That may not sound like an accomplishment to you, but to
those who diligently plan and still end up with the
vacation from hell…YOU know what I mean.
This year I salute the vacay Gods, as this one was damn
uneventful. I almost miss the calamities. (I said almost!) Other than the bug
that crawled off George’s dinner plate and up his arm, and the golf ball that
he chipped and the wind blew it back into his face, we got nothing. And for
once a big fat nothing was delightful. No floods, tornadoes, car stuck in mud
in the backcountry, elk running us over, stranded in airport for two days in
snowstorm, credit card numbers stolen, phones left in hotel, and not even a
fall while hiking that drew blood. Now that I think about it, we had a shitty
time.
It’s not the ease of the trip that relaxes and rejuvenates
me it’s the insanity. We’ve been home four days and every day my anxiety level
has risen. My heart races, I’m short of breath, I’m sure something awful is
about to happen…what the fuck. I’m swallowing Xanex like a kid swallows
M&Ms. I count on the crazy happenings on vacation to clear my slate so when
I arrive home I know all will settle down and be right in my world. Even AAA
called to ask if we were okay since they hadn’t heard from us in a year. (I
promised to take the truck mudding next week so they could come pull me out.)

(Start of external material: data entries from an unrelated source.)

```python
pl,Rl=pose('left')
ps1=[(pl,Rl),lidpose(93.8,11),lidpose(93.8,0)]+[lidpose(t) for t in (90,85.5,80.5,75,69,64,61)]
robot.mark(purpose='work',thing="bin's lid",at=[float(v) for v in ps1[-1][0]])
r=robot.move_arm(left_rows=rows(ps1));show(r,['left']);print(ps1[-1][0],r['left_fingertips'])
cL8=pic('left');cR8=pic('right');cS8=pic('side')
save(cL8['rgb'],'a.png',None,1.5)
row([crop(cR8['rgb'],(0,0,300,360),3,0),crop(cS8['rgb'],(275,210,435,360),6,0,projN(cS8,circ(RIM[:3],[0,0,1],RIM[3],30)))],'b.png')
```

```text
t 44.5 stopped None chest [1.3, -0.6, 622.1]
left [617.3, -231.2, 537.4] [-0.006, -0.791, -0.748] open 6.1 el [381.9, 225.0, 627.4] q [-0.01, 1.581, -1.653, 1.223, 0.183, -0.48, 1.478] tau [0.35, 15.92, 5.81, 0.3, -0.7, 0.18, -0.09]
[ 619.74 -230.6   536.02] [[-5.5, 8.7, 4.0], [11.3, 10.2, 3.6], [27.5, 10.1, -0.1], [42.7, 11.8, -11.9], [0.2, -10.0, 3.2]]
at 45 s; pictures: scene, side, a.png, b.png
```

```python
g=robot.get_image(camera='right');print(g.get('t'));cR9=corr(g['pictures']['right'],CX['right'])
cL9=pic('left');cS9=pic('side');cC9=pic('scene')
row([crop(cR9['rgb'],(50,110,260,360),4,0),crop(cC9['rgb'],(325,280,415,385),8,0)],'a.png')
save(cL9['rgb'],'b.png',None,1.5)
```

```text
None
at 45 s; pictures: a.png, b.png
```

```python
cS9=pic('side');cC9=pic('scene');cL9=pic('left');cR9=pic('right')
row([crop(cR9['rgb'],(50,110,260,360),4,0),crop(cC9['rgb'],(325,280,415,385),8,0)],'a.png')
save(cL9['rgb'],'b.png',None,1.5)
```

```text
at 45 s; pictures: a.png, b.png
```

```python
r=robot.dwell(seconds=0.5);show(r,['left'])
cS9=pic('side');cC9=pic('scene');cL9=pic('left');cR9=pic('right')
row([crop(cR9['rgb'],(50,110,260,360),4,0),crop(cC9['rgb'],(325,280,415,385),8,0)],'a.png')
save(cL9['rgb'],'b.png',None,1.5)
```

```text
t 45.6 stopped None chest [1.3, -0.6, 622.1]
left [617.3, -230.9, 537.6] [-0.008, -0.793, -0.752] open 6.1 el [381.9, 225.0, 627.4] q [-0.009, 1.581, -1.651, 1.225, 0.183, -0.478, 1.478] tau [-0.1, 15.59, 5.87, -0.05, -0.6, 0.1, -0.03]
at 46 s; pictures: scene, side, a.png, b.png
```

Most people thrive on calm. I thrive on anxiety and lunacy. If
I’m not screwing something up or the world throwing shit balls at me I start to
panic. Most of my life has been one shit storm after another. I don’t let it
depress me; I simply embrace it and move on. It’s when the shit storms recede
and calm ensues that I get bat shit crazy. I have no idea what to do when all
is right in my world.
It makes me wonder what big catastrophe the world is
building up to…
Nuclear bomb? Cabelas no longer has post-season sales? Ice
Age returns to cover the earth? Giant mice from Mars take over the FBI? World
flu pandemic? Justin Bieber elected
President?
You know, it’s not easy being this fucking crazy.